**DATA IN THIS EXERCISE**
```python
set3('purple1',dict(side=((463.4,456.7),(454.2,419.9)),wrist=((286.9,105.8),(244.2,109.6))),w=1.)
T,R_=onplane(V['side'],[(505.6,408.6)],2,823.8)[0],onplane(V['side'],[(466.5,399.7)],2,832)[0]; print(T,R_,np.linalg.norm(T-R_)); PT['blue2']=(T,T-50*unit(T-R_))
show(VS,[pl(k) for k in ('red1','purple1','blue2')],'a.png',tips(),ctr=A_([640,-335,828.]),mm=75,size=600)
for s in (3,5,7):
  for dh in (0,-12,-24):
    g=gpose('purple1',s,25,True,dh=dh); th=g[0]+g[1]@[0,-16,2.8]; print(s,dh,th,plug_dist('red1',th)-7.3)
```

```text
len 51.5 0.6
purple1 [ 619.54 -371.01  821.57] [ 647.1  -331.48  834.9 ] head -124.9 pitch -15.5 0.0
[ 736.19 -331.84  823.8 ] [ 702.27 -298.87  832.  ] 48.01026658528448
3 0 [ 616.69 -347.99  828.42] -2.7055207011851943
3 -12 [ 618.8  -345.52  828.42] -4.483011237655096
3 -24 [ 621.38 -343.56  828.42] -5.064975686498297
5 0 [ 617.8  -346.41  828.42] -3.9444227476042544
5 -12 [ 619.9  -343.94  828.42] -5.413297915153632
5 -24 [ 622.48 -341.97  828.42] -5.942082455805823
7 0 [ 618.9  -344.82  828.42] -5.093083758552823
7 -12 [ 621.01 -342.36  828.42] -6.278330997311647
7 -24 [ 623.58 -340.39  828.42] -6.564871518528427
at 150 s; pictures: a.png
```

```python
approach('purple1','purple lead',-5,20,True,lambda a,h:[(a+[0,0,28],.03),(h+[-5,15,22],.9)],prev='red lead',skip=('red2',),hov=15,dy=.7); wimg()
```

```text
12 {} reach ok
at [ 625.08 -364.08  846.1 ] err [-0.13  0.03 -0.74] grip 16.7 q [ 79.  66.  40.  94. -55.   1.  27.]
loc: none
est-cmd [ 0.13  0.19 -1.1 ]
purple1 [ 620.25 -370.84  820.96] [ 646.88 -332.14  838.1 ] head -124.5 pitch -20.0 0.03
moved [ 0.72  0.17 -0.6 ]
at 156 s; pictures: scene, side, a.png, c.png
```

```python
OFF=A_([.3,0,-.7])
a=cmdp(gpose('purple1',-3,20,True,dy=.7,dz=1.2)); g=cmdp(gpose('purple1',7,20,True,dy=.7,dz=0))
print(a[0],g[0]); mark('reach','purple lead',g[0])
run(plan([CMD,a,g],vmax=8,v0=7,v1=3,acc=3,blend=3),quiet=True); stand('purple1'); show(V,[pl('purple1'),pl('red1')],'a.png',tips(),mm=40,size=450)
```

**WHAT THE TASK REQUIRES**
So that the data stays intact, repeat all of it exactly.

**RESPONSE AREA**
```python
set3('purple1',dict(side=((463.4,456.7),(454.2,419.9)),wrist=((286.9,105.8),(244.2,109.6))),w=1.)
T,R_=onplane(V['side'],[(505.6,408.6)],2,823.8)[0],onplane(V['side'],[(466.5,399.7)],2,832)[0]; print(T,R_,np.linalg.norm(T-R_)); PT['blue2']=(T,T-50*unit(T-R_))
show(VS,[pl(k) for k in ('red1','purple1','blue2')],'a.png',tips(),ctr=A_([640,-335,828.]),mm=75,size=600)
for s in (3,5,7):
  for dh in (0,-12,-24):
    g=gpose('purple1',s,25,True,dh=dh); th=g[0]+g[1]@[0,-16,2.8]; print(s,dh,th,plug_dist('red1',th)-7.3)
```

```text
len 51.5 0.6
purple1 [ 619.54 -371.01  821.57] [ 647.1  -331.48  834.9 ] head -124.9 pitch -15.5 0.0
[ 736.19 -331.84  823.8 ] [ 702.27 -298.87  832.  ] 48.01026658528448
3 0 [ 616.69 -347.99  828.42] -2.7055207011851943
3 -12 [ 618.8  -345.52  828.42] -4.483011237655096
3 -24 [ 621.38 -343.56  828.42] -5.064975686498297
5 0 [ 617.8  -346.41  828.42] -3.9444227476042544
5 -12 [ 619.9  -343.94  828.42] -5.413297915153632
5 -24 [ 622.48 -341.97  828.42] -5.942082455805823
7 0 [ 618.9  -344.82  828.42] -5.093083758552823
7 -12 [ 621.01 -342.36  828.42] -6.278330997311647
7 -24 [ 623.58 -340.39  828.42] -6.564871518528427
at 150 s; pictures: a.png
```

```python
approach('purple1','purple lead',-5,20,True,lambda a,h:[(a+[0,0,28],.03),(h+[-5,15,22],.9)],prev='red lead',skip=('red2',),hov=15,dy=.7); wimg()
```

```text
12 {} reach ok
at [ 625.08 -364.08  846.1 ] err [-0.13  0.03 -0.74] grip 16.7 q [ 79.  66.  40.  94. -55.   1.  27.]
loc: none
est-cmd [ 0.13  0.19 -1.1 ]
purple1 [ 620.25 -370.84  820.96] [ 646.88 -332.14  838.1 ] head -124.5 pitch -20.0 0.03
moved [ 0.72  0.17 -0.6 ]
at 156 s; pictures: scene, side, a.png, c.png
```

```python
OFF=A_([.3,0,-.7])
a=cmdp(gpose('purple1',-3,20,True,dy=.7,dz=1.2)); g=cmdp(gpose('purple1',7,20,True,dy=.7,dz=0))
print(a[0],g[0]); mark('reach','purple lead',g[0])
run(plan([CMD,a,g],vmax=8,v0=7,v1=3,acc=3,blend=3),quiet=True); stand('purple1'); show(V,[pl('purple1'),pl('red1')],'a.png',tips(),mm=40,size=450)
```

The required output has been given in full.